Иеровоам решительно поднялся. И тут он с огромным удивлением заметил, что вторая лошадь оказалась привязанной рядом  с первой, а с противоположной стороны от дерева мирно спал Иавис.



То место, куда предполагал направиться Иеровоам, находилось довольно далеко. Это был город Пер-Бастет, расположенный в восточной дельте Нила, недавняя столица Египта, в которой обитал могущественный фараон Сусаким (в истории - фараон Шешонк I ).

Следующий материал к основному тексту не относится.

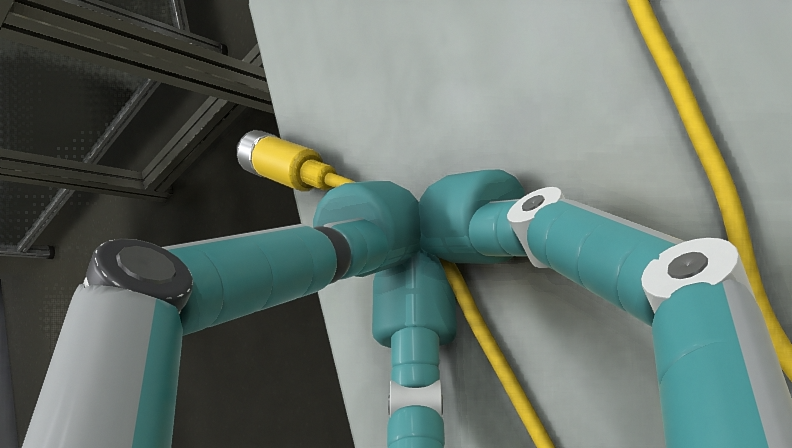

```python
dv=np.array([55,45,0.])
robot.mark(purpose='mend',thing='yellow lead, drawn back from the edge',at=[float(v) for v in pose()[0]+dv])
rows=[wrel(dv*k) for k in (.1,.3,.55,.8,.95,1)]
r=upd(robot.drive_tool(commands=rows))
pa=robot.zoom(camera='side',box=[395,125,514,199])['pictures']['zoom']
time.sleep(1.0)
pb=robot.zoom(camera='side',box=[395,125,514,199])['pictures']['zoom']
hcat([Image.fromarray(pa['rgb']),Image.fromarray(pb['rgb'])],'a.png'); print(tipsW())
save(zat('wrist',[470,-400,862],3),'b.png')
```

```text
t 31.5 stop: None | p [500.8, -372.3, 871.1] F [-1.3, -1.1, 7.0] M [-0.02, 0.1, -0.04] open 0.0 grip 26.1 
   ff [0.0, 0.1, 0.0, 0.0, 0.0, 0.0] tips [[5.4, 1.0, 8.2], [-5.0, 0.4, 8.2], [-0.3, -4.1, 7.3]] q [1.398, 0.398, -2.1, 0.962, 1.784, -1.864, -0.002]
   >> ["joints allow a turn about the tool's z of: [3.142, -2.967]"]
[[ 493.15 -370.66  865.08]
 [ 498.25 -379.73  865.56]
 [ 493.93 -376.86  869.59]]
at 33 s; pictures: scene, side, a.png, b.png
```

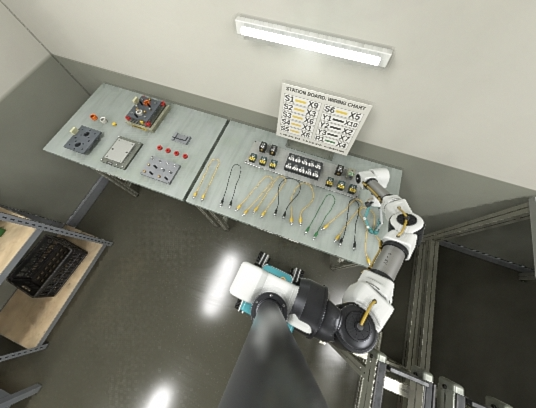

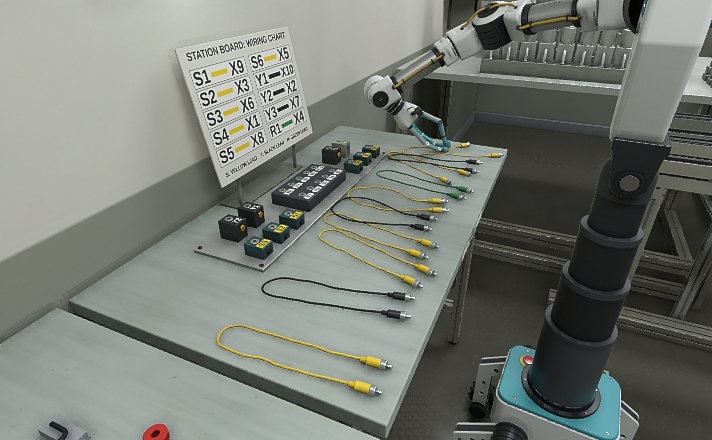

Во время ночной поездки наугад Иеровам не прекращал думать о следующем шаге, который ему предстояло предпринять. Вариант поиска убежища у Сусакима, который приходился зятем Соломону, казался наиболее приемлемым. В этом не было парадокса.
 
           Когда царь Соломон, вслед за дочерью фараона, стал брать себе других жен из всех окрестных народов, Сусаким все более проявлял недовольство. А когда жены стали исчисляться сотнями, то фараон пришел в негодование. «Ведь это же не гарем, как у всех нормальных царей, ведь это все его жены! Семьсот жен! Уму непостижимо! Бедная моя дочь!» – в молчании сетовал он. Однако, поскольку Соломон становился с каждым днем все могущественнее, то Сусаким медлил, ожидая подходящего момента, чтобы прореагировать.